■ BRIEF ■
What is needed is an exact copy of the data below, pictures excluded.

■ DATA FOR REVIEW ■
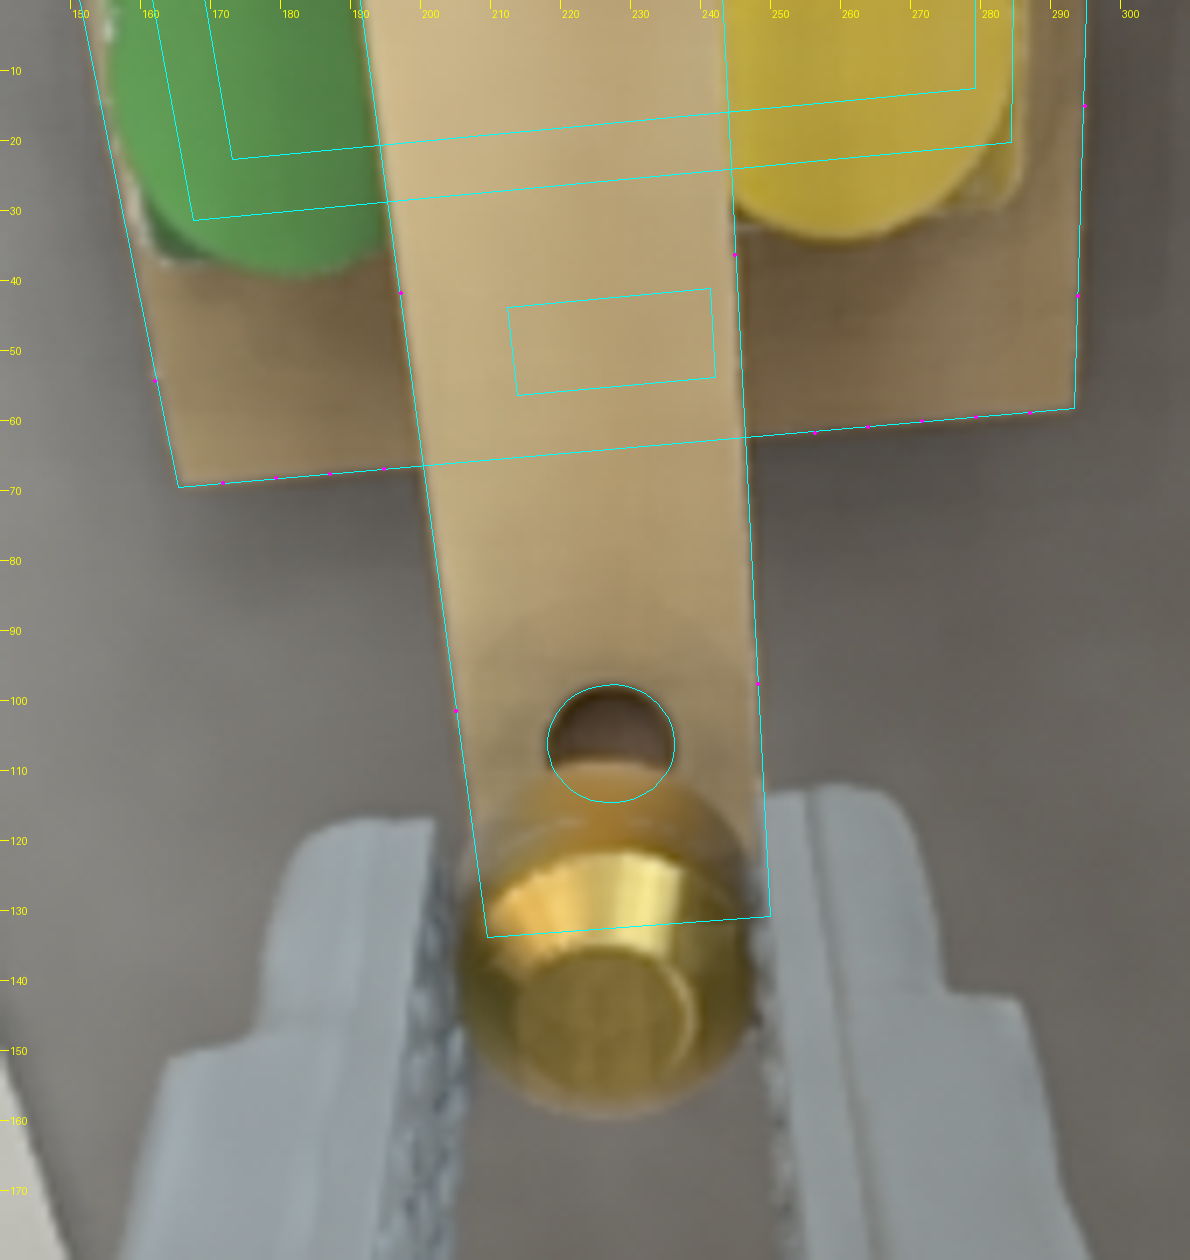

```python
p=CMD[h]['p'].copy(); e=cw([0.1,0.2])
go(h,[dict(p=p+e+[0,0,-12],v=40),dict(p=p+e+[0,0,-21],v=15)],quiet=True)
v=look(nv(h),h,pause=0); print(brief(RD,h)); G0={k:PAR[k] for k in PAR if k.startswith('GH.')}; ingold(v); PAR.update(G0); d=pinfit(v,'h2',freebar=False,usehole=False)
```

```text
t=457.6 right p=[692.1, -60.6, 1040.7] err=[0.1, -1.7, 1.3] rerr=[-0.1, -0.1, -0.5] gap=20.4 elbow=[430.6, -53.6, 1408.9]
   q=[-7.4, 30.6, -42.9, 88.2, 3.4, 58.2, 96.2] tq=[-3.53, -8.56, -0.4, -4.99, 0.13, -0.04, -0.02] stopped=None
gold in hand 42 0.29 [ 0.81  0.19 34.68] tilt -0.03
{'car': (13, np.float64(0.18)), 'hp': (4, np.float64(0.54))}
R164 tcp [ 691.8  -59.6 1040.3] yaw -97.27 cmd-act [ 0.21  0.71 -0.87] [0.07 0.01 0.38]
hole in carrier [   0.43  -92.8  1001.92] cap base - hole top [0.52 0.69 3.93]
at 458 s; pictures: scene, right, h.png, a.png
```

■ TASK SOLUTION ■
```python
p=CMD[h]['p'].copy(); e=cw([0.1,0.2])
go(h,[dict(p=p+e+[0,0,-12],v=40),dict(p=p+e+[0,0,-21],v=15)],quiet=True)
v=look(nv(h),h,pause=0); print(brief(RD,h)); G0={k:PAR[k] for k in PAR if k.startswith('GH.')}; ingold(v); PAR.update(G0); d=pinfit(v,'h2',freebar=False,usehole=False)
```

```text
t=457.6 right p=[692.1, -60.6, 1040.7] err=[0.1, -1.7, 1.3] rerr=[-0.1, -0.1, -0.5] gap=20.4 elbow=[430.6, -53.6, 1408.9]
   q=[-7.4, 30.6, -42.9, 88.2, 3.4, 58.2, 96.2] tq=[-3.53, -8.56, -0.4, -4.99, 0.13, -0.04, -0.02] stopped=None
gold in hand 42 0.29 [ 0.81  0.19 34.68] tilt -0.03
{'car': (13, np.float64(0.18)), 'hp': (4, np.float64(0.54))}
R164 tcp [ 691.8  -59.6 1040.3] yaw -97.27 cmd-act [ 0.21  0.71 -0.87] [0.07 0.01 0.38]
hole in carrier [   0.43  -92.8  1001.92] cap base - hole top [0.52 0.69 3.93]
at 458 s; pictures: scene, right, h.png, a.png
```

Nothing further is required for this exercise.